Managers also point to the 24/7/365 nature of the crypto market, which offers a wealth of cross-exchange arbitrage opportunities for systematic funds, but can be a tricky step-change for some investment firms used to trading traditional hedge fund strategies such as long/short equity, macro or CTAs.

“It’s a different mindset,” says Lee Robinson. “You need to have that ability and that recognition that there’s no open and there’s no close. It’s a very different market, and for a lot of people, it’s very difficult to trade.”

Learning curve

Anatoly Crachilov, founding partner and CEO at London-based Nickel Digital Asset Management, also reflects on the culture gap between digital-first, crypto-native managers and those established traditional funds looking to enter the digital assets sphere.

“There is a commitment and passion across this group of people who are now creating and building a new generation of hedge funds in crypto. But for traditional hedge funds, it’s a jump – they have to change many of the ways they have been operating on the tech level and also hire a new generation of people. It’s not always an easy transition,” Crachilov tells Hedgeweek.

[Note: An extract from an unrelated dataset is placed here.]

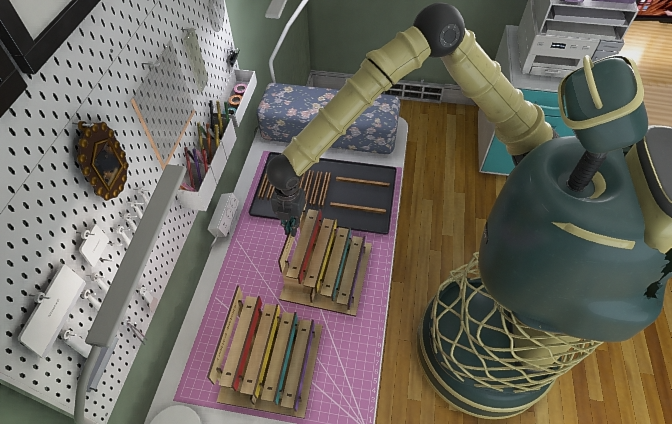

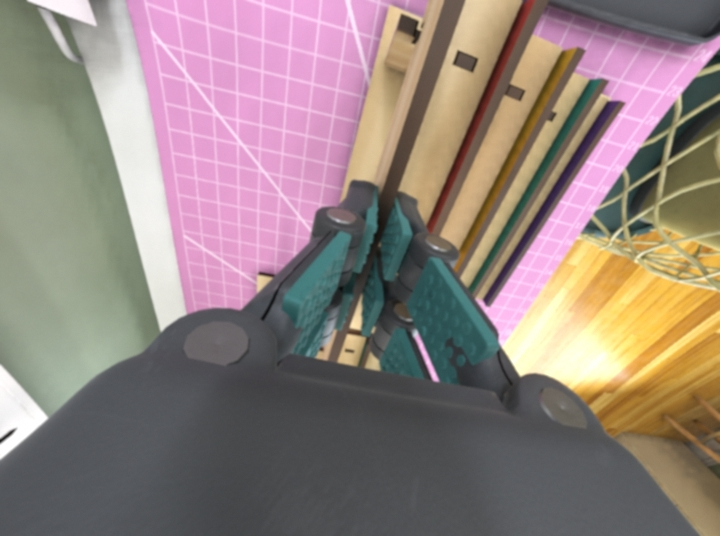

Launched in early 2019 with its flagship Digital Asset Arbitrage Fund, Nickel Digital aims to bridge the gap between traditional finance and the cryptocurrency market, offering a diverse range of investment strategies across the hedge fund, multi-strategy and long-only spectrum.

Crachilov says: “There is a cultural adoption which is required here – you need to have onboard people who are pro-crypto, if you will, who are willing to engage and put themselves on this massive learning curve, because crypto is a fast-moving animal.”

Looking ahead, Lee Robinson suggests the future generation of leading hedge fund traders and algorithm programmers are those who are cutting their teeth in crypto.

“We all used to hire people out of banks. But the next wave of new traders, who are currently 16 through 22 and who you want to hire when they are 25-35, you’re going to find them in this space, regardless of whether you like this space or not,” he explains. “If you’re recruiting people who you want to be programming and doing quant trading or algo trading, you’re not going to find them very easily if you ignore the crypto space. It’s where all the talent is coming through globally.”